In September 2011, Holliday was appointed to serve a four-year term on the National Assessment Governing Board. The board sets policy for the National Assessment of Educational Progress (NAEP), known as the Nation’s Report Card.

Holliday is the co-author of Running All the Red Lights: A Journey of System-Wide Educational Reform.

He earned a bachelor’s degree from Furman University; a master’s degree and education specialist degree from Winthrop University; and a doctorate from the University of South Carolina.

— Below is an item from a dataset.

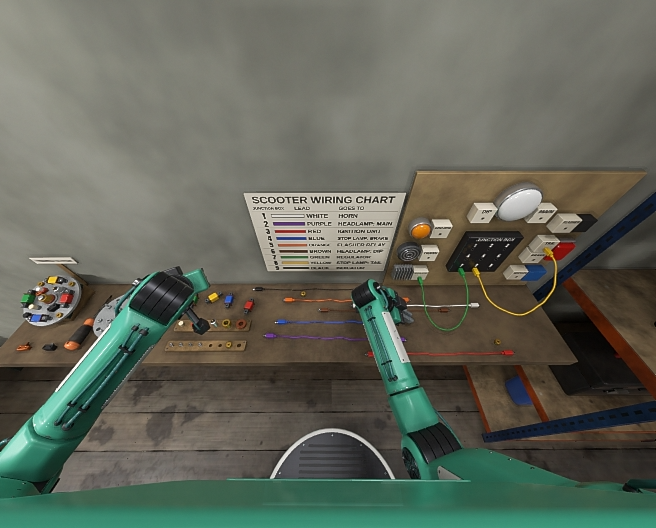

A native of Belton, South Carolina, Holliday and his wife, Denise, are the parents of two children.

Jack Grayson

C. Jackson Grayson
Founder and Chairman, APQC

Using Process and Performance Management to Transform Education
Jack Grayson, founder and CEO of The American Productivity and Quality Center (APQC), will share how using the methodology of process and performance management (PPM) in instruction and operations can help you to transform your K-12 school, district, or state. Gains of an average of $1 million dollars each have already been achieved in 57 school districts, ranging in size from 2,500 to 330,000 students. Those who put this methodology into use, including higher-education institutions, can achieve similar gains.

For the past 27 years, APQC has been working with business, healthcare, and government sectors to help in their efforts to restructure and improve themselves. With 80 employees on staff, APAC works with leading organizations in the United States and around the world with research and training, providing information services and technical assistance, and creating publications in areas such as productivity, quality, benchmarking, measurement, employee involvement, knowledge management, and others.

About C. Jackson Grayson: In 1990, Business Week said of Jack Grayson, “Few, if any, individual Americans have done more during the last 20 years to shape the country’s economic future for the better.” His efforts towards improvement are evident, as he led the team that founded the Malcolm Baldrige Award during the 1980s under President Ronald Reagan. Jack is a CPA and has been a member of the board of directors of eight major U.S. corporations.

Jack has a bachelor’s degree from Tulane University, a master’s in business administration from the Wharton School of Business at the University of Pennsylvania, and a doctorate in business from the Harvard Business School. His academic career has included professorships at Harvard, Stanford, Tulane, and SMU, and he has taught in business schools in France and Switzerland. He has also been a dean of two business schools (at Tulane University and at SMU), where he became known for instituting innovations in business education.

Jack is an author of approximately 50 magazine and newspaper articles and four books. His latest book, If Only We Knew What We Know (co-authored with Carla O’Dell), focuses on knowledge management. He is also a frequent reader of Self Renewal, a book by John Gardner whose beliefs he adopts in his day-to-day life.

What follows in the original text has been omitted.